I’m a big believer in the power of people’s stories as the thing that moves people to action. And I think that I ended up importing into my campaign work.
HOFFMAN: Barack Obama had come to Chicago looking for a movement. And on the surface, it seemed like he’d come too late. But the daily organizing practice of knocking on doors, listening to people’s stories, and registering them to vote was actually sowing the seeds of a new movement that was just beginning.
There’s actually a parallel here in the startup world. As a strategic entrepreneur, you’re not trying to get in at the peak of a trend. You’re trying to be one to three years early, so you can have time to build toward it. So when the moment arrives, you already have momentum, while everyone else scrambles to get up to speed.
Like Obama, Marc makes keeping an open mind a priority, especially in his approach to timing.
ANDREESSEN: One of the big five personality traits is openness. And the thing with openness is it actually falls over time, over your lifespan.
And all the testing will show you, you just get less open, which maps to what people experience, which is people as they get older, generally, they won’t listen to new music.
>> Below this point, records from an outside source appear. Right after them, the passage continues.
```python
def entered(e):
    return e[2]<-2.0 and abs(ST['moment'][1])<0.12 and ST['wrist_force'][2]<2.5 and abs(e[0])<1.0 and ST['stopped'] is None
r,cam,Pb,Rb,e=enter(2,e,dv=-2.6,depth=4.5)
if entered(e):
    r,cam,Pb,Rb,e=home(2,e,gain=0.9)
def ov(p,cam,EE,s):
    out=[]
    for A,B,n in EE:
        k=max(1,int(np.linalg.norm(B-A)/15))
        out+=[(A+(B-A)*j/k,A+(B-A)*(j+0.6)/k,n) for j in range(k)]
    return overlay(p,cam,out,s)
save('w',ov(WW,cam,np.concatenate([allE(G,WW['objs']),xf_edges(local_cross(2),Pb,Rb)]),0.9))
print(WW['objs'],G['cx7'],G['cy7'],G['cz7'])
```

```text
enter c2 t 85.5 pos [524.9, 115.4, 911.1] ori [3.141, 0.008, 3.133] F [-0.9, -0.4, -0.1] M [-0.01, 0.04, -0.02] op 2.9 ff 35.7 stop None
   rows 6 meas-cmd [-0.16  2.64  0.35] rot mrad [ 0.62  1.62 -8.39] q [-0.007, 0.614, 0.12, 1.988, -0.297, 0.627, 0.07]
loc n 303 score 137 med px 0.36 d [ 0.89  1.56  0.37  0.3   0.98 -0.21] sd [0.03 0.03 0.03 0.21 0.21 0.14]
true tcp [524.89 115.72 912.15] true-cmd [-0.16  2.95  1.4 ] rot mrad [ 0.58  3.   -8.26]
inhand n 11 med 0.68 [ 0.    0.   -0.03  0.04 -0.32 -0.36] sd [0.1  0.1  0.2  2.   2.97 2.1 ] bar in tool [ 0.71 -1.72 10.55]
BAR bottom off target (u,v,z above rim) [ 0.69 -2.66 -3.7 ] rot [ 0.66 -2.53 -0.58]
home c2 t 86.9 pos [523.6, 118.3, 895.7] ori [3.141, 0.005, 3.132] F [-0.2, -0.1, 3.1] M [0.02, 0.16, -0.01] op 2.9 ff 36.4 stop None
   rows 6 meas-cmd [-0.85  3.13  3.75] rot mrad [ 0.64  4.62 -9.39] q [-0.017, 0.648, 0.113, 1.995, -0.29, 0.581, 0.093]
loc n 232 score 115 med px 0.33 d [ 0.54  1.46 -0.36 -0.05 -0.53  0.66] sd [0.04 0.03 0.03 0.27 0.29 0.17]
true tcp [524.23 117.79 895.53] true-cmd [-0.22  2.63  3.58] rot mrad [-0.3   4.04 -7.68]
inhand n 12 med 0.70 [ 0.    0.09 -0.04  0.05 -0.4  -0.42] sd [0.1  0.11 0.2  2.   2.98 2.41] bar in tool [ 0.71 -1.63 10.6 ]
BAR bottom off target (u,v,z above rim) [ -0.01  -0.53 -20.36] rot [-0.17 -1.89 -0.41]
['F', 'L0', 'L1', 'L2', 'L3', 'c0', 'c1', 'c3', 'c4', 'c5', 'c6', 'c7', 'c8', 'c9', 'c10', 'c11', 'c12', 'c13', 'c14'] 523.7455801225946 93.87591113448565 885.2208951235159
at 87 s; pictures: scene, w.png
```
They won’t buy new consumer products. Everybody knows this. And so there’s this natural inclination, the longer you work, the more closed off to new ideas you’re going to get. And so I think there’s something very necessarily self-conscious about the idea that you need to fight hard in the other direction. One is because you need to offset the fact that you’re probably getting less open over time just naturally. And then the other is you were not sufficiently open enough to start with.
One of the real joys in my life is to meet somebody who’s 80 and who’s intensely curious. And I’m just like, “Wow, that’s impressive. And that’s what I want to be like.”
HOFFMAN: I often say that the greatest entrepreneurs function from within a reality distortion field, making the impossible seem possible, not just to themselves, but to those around them.
Part of finding the right time to launch your product is making it the right time and bringing other people along with you.
But the other key to developing your timing is maintaining your curiosity and open mindedness.
The best way to do this is be open to new experiences, new viewpoints, and be willing to entertain the notion of giving anything a shot. Because part of being close-minded is to say “Nope, no, no. I’m good with what I got.”
And that’s living in the past, not the future.
There is no foolproof secret to timing. But your chances of getting your timing right will be immensely greater if you can keep your optimistic mindset alive. If you succeed in this, then better futures are possible.
I’m Reid Hoffman. Thanks for listening.